What I see here might be what could be called a spiritual law. There are legal requirements, and then there are sacrifices. If we are doing solely what the Law requires, following the letter, and seeking out the minimum that is necessary for compliance, we have not really sacrificed. We have obeyed. We have achieved the righteousness of the Pharisees, perhaps, but we have not really sacrificed. The sacrificial offering, the truly sacrificial offering, is given as a free gift. It is given. That's key. It is not simply complying to demand, it is a gift. Salvation was not complying with some demand on God's character. Righteousness did not require it of Him. Justice certainly did not require it of Him. Neither did mercy require it of Him. Mercy had been satisfied when we were not destroyed of an instant! No, salvation was not the response of necessity upon God, it was a free gift, given to man simply because God so chose. I was going to say because of God's love, but even love, the most popular of God's attributes, did not require that He do this thing. Love, mercy, righteousness, justice, holiness, all that God is informed His choice, to be sure, but it was, in the end, His choice.

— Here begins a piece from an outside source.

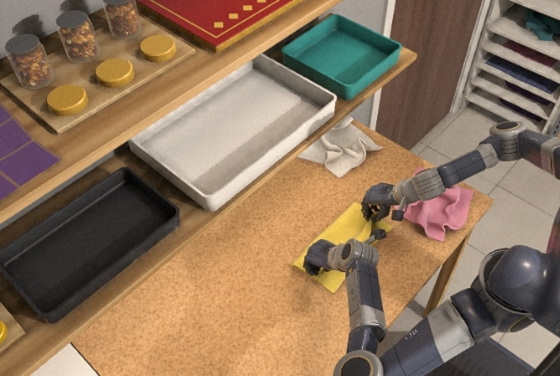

What can be more fitting, then, but that we who have enjoyed this most marvelous free gift of God should choose to offer ourselves back to Him as free gifts? We were once the exclusive property of the devil. We did only as he commanded because we had no choice in the matter. Bound to him by slavery to sin, we served and served and served some more, never doing anything but what sin demanded. Salvation has come! Shall we not, then, freely cast aside those bonds which once held us? Shall we not gladly devote ourselves just as thoroughly to pursuing the pleasure of this Good Master as we once did in chains to that vile tyrant? "I urge you, therefore, brethren, by the mercies of God, to present your bodies a living and holy sacrifice, acceptable to God, your spiritual service of worship" (Ro 12:1). Living, because we have sacrificed the death in which we walked. Holy because He has clothed us in righteousness. Acceptable, because it is given by free will. It is an active choice on our part. Spiritual service, because our choice has entered us into the ranks of the Levites. Worship, because that is the service required of the Levitical brotherhood. And, in all this, we declare Jesus as the first-born! The fulfillment of the birthright, the eternal Chief of the tribes of Heaven.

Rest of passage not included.